With practice, you’ll find that a whole new climate emerges from this approach. Freed from the early shackles of how, your creative people will be more enabled to dream up revolutionary outcomes. And those dreams will help your solvers reframe their approach, allowing them to pursue new directions as they define the how steps down the road.

9 thoughts on “Envision It Solved: Why Skip How When Solving Problems

  1. Dan - August 28, 2013 at 12:59 pm

    In Six Sigma we use the DMAIC approach, whereby it is critical to define the problem and what the deliverables are (vision), measure what is happening, analyze the results of the measurements to understand the problems, then move towards the the improvement activities. The last step is to review the results from the improvement to ensure what has been done is under control and sustainable (restart if required).

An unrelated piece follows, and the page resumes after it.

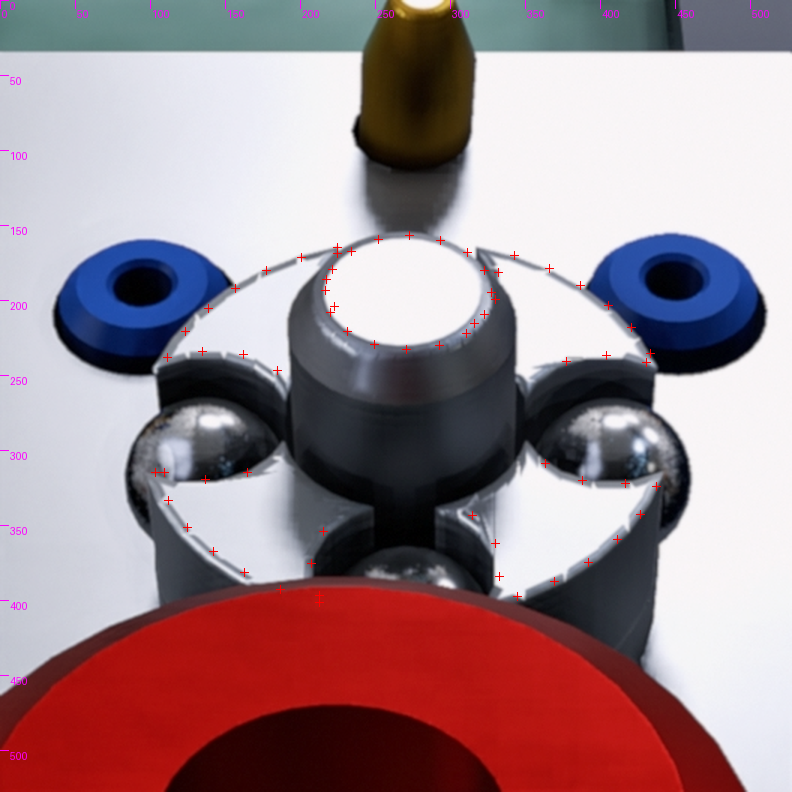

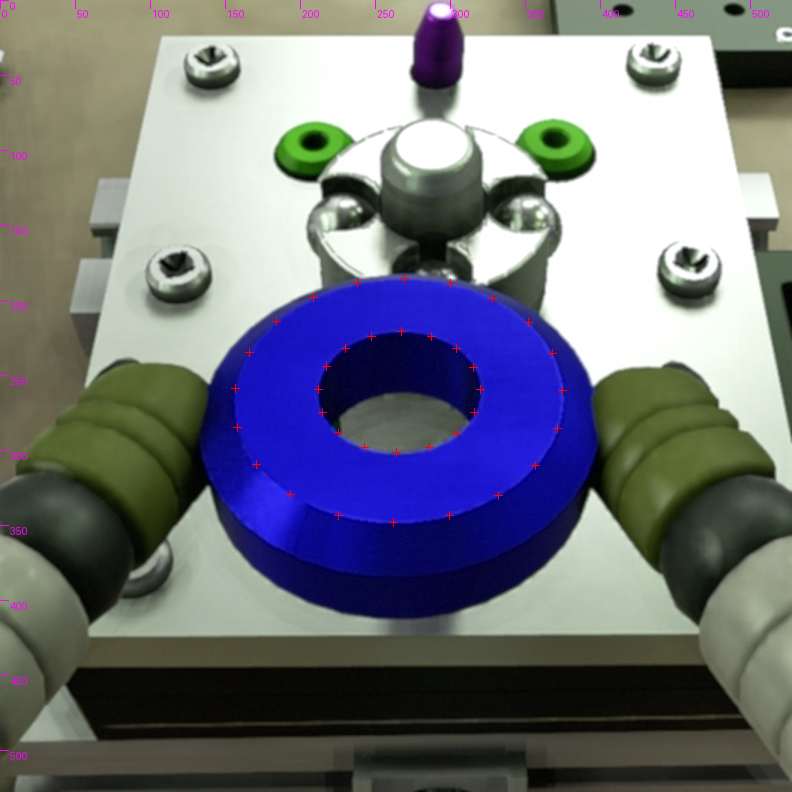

    • Bill Munn - August 29, 2013 at 11:26 am

      I appreciate this insight, Dan. And the connection to Six Sigma. We can absolutely apply this same envisioning approach elsewhere, often with fantastic results.

  2. Melissa Pillman - August 30, 2013 at 10:04 am

    After reading this post, I shared the concept with my team after we became ‘stuck’ in a meeting. It helped to free everyone up, and the process we’ve entered since then is so encouraging!

    • Bill Munn - September 2, 2013 at 7:30 pm

      Thank you, Melissa. I love to see my readers sharing practical examples of this stuff working!